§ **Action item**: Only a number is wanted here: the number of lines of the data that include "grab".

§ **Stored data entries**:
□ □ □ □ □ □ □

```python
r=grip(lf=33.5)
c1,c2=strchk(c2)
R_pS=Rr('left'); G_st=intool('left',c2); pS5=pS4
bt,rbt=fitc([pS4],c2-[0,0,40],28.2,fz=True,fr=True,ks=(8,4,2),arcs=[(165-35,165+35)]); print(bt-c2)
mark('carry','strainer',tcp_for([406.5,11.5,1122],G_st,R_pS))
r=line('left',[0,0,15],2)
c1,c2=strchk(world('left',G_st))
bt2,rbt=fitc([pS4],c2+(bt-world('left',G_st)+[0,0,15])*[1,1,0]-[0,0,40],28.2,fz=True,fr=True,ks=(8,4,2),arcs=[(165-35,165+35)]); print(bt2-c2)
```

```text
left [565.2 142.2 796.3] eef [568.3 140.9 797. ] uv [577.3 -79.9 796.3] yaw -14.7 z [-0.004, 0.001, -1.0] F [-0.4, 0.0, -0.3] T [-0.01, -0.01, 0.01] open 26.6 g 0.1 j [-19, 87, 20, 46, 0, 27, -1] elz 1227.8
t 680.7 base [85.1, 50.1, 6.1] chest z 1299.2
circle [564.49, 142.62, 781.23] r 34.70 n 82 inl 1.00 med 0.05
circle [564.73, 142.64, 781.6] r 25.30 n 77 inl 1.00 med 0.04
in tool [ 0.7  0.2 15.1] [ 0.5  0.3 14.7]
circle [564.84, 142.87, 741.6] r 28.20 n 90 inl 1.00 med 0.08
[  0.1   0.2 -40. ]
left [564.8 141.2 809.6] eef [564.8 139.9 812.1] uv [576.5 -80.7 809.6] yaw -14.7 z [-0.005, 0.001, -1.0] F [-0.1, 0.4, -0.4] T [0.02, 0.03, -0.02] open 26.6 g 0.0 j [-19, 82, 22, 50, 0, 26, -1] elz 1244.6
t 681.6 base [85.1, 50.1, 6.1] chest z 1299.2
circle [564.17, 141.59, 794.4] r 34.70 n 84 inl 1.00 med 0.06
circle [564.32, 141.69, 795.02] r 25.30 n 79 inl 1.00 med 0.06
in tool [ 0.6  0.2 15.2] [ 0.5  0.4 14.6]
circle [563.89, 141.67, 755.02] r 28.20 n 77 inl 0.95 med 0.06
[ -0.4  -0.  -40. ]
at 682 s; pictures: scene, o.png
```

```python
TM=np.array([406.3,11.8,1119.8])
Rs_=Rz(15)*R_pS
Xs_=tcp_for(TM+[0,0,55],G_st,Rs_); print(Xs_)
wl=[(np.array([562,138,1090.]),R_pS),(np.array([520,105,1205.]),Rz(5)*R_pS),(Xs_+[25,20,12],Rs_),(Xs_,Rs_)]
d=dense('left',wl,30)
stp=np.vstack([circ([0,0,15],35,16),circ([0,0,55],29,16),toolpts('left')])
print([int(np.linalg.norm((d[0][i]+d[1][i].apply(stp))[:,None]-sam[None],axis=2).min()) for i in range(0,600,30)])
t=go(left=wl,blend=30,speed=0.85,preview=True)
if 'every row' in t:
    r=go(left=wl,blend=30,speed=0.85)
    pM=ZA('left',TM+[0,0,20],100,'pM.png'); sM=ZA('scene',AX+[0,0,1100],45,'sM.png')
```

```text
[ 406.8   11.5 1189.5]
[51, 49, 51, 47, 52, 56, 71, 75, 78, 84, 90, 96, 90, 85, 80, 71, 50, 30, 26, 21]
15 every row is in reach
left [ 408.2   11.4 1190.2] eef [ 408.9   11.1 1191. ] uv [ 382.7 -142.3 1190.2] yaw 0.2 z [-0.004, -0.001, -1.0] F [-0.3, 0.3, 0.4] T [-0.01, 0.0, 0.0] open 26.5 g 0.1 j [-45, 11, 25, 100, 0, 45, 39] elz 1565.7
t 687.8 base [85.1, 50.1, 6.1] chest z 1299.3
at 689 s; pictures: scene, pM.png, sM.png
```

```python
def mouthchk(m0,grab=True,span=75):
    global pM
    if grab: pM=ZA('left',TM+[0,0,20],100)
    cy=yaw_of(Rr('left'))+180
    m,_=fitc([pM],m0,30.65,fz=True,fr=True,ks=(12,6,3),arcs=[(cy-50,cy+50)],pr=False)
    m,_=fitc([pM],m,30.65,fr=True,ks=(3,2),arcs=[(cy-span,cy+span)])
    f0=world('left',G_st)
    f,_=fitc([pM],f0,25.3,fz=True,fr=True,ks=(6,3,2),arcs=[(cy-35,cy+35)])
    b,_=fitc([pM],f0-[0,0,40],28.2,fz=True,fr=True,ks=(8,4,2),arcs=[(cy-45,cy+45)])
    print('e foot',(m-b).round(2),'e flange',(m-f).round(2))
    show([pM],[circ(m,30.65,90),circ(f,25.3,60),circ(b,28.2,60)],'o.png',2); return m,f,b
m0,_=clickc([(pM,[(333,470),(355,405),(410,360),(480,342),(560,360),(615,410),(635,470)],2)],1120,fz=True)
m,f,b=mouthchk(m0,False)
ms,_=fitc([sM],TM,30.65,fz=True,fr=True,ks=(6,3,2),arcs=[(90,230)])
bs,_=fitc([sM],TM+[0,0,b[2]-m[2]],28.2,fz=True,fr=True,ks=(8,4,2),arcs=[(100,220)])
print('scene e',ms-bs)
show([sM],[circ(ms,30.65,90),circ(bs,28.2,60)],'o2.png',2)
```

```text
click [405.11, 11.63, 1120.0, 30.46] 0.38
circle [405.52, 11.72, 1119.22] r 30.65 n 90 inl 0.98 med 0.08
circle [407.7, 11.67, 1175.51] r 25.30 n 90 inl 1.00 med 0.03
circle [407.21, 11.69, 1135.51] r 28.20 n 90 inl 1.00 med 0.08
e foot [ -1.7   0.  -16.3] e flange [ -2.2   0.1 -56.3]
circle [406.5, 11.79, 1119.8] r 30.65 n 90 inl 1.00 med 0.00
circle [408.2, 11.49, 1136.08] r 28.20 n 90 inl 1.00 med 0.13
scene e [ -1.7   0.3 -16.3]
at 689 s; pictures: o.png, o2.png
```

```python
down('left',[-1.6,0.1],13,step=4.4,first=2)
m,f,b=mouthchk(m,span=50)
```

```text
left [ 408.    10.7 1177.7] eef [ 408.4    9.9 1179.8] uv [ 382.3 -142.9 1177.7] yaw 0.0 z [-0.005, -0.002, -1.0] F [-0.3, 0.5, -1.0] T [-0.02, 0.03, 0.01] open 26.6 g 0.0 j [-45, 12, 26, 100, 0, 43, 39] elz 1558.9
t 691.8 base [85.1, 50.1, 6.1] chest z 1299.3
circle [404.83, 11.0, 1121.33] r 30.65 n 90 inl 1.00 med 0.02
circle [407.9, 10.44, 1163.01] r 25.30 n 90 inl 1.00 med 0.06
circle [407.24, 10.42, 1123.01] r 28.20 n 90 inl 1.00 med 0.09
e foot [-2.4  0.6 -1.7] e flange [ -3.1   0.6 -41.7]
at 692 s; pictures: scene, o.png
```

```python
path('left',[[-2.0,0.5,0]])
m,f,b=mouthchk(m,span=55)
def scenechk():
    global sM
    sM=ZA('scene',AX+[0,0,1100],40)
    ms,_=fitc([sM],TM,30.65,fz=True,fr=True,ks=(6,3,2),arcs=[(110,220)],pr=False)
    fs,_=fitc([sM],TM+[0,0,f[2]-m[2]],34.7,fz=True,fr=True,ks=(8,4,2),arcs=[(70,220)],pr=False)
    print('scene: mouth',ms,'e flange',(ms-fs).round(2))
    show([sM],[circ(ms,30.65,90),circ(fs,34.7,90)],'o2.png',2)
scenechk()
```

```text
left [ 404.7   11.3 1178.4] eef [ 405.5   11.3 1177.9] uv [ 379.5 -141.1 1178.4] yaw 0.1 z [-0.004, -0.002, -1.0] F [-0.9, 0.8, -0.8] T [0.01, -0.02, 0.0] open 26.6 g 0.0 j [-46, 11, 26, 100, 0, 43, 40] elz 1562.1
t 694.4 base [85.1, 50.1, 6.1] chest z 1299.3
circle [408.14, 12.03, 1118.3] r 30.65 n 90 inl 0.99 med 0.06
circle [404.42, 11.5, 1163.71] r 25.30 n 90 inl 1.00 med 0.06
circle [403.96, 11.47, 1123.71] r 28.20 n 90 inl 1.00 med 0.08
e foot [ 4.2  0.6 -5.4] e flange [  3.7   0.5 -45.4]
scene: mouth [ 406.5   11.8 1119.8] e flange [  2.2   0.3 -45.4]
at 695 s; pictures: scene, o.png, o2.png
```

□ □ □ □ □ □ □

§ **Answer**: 2